Yoga practice for knee stability
Many years ago, I read a book by Mukunda Stiles called Structural Yoga Therapy. I loved the book and found it very helpful, but the one example I remember most was from the author’s own experience working with Warrior 2 pose. If I remember correctly, the author was not satisfied with the tracking of his knee in Warrior 2 and set out to correct it. So he would hold this pose for extended periods of time over and over until he willed his knee into submission.
In viniyoga tradition we approach those types of issues in a radically different way. Instead of doing a “problematic” pose again and again aiming for what is perceived as “best form”, we back off from it and analyze which muscle imbalances are preventing us from doing the full manifestation of the pose. Then we use other poses to work on the same areas, strengthening what’s weak and increasing range of motion. In the example of Warrior 2, if the bent knee keeps drooping, it is usually a result of tight adductors (inner thighs) and weak abductors (outer hips). There are many other ways we can approach those areas in non-weight-bearing positions to minimize the risk for the knees. Usually, after working with other poses for some time, it becomes much easier to attempt the original pose with less risk.
The moral of the story is that often, it makes more sense to work around the issue instead of confronting it head-on. We get so used to “powering through” things in our daily lives, yet this kind of attitude can get us in trouble when we are trying to deal with structural challenges. In the yoga practice below, instead of holding the knee in a “proper position” for extended periods of time, we target the muscles all around the joint – front and back, inside and outside, above and below. It is the balanced, healthy relationship between all those areas that keeps our knees happy and strong. Give it a try and see how it feels!
Certain movement combinations work every time to release tension in specific body areas, and simple yoga practices based on those movements can give us reliable relief from physical tensions.
Thanks from someone who tends to power through!
🙂 Hi Pamela!
I’ve been waiting for this one, and thanks!

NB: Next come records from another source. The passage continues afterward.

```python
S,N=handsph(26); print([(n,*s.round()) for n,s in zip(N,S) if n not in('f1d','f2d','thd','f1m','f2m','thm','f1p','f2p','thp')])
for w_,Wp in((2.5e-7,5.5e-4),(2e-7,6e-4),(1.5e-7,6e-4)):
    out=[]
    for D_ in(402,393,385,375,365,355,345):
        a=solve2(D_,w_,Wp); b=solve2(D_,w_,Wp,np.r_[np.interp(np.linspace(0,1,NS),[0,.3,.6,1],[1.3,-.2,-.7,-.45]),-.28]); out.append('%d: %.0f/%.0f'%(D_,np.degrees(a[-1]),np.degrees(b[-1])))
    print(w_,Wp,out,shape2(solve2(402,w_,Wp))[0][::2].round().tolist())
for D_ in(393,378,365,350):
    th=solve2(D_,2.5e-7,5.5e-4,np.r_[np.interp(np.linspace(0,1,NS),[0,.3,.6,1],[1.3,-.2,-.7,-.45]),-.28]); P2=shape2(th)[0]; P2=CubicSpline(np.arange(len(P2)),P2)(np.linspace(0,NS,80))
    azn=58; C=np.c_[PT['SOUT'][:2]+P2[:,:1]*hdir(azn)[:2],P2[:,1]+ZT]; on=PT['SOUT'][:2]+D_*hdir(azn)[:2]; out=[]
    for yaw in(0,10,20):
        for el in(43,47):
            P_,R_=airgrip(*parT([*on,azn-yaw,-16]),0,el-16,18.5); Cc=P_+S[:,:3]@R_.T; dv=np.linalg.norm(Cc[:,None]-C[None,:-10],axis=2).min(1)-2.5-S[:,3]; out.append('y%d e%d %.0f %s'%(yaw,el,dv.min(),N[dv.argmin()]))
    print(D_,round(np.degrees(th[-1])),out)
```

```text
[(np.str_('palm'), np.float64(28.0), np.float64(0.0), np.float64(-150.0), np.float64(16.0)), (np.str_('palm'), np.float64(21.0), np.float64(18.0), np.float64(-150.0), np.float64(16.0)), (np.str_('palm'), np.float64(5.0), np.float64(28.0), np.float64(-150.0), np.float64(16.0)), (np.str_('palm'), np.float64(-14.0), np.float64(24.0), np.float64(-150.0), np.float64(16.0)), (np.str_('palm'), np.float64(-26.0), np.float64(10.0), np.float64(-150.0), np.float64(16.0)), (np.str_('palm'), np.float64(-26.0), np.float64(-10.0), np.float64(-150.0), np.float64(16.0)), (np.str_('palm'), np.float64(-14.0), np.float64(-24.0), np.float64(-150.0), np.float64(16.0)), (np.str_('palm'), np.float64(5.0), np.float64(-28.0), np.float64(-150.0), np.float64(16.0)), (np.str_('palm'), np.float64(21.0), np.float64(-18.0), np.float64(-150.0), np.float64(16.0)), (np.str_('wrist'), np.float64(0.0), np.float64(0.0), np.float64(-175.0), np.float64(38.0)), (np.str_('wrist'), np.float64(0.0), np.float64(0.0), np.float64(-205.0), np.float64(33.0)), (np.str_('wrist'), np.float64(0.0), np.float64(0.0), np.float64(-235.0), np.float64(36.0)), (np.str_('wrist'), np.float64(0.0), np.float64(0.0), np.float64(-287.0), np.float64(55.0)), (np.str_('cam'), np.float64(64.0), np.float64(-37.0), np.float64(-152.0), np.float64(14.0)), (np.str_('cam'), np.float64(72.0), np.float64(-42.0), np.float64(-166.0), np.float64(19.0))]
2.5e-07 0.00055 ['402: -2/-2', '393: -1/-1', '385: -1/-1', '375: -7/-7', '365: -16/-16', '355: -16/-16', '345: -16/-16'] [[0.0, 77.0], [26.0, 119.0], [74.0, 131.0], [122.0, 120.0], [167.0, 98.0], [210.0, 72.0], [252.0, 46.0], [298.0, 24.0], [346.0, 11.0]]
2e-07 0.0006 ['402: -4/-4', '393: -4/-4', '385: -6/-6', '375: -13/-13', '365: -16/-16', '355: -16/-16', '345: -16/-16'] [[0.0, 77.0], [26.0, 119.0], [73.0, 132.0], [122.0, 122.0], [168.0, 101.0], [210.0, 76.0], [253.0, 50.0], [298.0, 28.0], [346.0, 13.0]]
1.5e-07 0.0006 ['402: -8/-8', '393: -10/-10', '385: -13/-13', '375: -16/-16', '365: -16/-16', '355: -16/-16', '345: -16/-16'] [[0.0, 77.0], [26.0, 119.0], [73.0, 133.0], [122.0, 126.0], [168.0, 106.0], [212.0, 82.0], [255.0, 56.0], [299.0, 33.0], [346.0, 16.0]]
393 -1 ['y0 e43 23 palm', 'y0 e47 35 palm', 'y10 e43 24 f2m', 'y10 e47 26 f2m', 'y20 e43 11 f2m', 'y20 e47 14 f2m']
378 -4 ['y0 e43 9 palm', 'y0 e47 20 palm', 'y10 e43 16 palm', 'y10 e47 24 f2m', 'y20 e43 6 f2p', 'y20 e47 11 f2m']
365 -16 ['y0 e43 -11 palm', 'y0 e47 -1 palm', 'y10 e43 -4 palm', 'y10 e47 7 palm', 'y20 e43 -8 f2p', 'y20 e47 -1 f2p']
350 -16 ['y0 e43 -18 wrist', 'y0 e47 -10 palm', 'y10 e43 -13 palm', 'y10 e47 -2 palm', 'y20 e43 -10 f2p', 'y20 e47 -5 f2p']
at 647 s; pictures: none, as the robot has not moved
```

It’s a perfect alternative to my two faves, Piriformis Release and Yoga Practice for the Hips.
Let me know how it goes Sandy. It only took me a year to get around to it 🙂
Thank you !! Thank you so much, for all your amazing and dedicated work. I always follow you, Débora, from Argentina.
Thank you Débora! You are from Argentina? So exciting for me to hear!
Hi Olga, great point you mentioned in your article about tight inner thighs and weak abductors. Sounds so logical, but I’ve never thought about it. Great practice, just one question: I had the impression the intention was more to stabilize the knee, not working on tight inner thighs, right?
Which are your favorite poses for working on the inner thighs?
Hi Stefanie! That is correct; the poitn here is to work on all the muscles that surround the knee, not just inner thighs. As far as my favorite moves for inner thighs, I love all sorts of variations of Supta Prasarita Padangusthasana – first your work with moving the knees in/out, then work with extending the legs. i find this sequence to be very effective. This one is fun, too. You can combine all three for some serious inner thigh work. 🙂 It is move #13 in this sequence. I hope this helps!
Hi Olga, thank you so much for sharing! Gonna check that out and see how to incorporate the insights in my classes.
I love the bridge with three different leg widths. thank you!
Hi Olga, I have learnt so much from you posts – thank you. My question is – if I have students who cannot get themselves to lie down on their mats, due to knee pain/ weakness, can I do no. 5 and no.13 from the sequence above? I am thinking of having them stand behind their chairs, placing their hands on the backs of their chairs and using that support and flexing their knees one at a time, while focusing on their inhales (lengthening spine) and exhales (abdomen contracting and tailbone lengthening). Appreciate your guidance and thoughts on this. xoxo
dear Olga, first I want to thank you so much for you posts, because I learn so much from you and you are many times an inspiration to me. I also know this story from Mukunda Stiles. I knew him personally, he was my mentor for some time when he came to the Netherlands. His struggle with his knees in warrior 2 he was illustrating that transformation is possible and patterns can be broken. But his approach was same as you strengthen what is weak , make flexible if it is too tight and increase range of motion and always stay within your capacity and never harm yourself. He was a great teacher and you know what he always said? ” writing a book is not the end of learning” I always remember him with great respect and love. LOuise Molenkamp
Hi Louise, thank you for your comment! It is so great to put it in perspective and hear from somebody who actually studied with Mukunda Stiles! I got some excellent information from his book. I remember photocopying many pages at work because at the time I couldn’t afford to buy it :)) And it is great to hear that we were on the same page when it comes to physical development. Thank you for your lovely feedback!
Hi there I have been having pain in my left knee for months. I happened upon this video and tried it and it really helped . I have been doing it every second day and I have to say I am relatively pain free . Thank you
That is wonderful to hear Mary Ellen! Wishing you speedy recovery!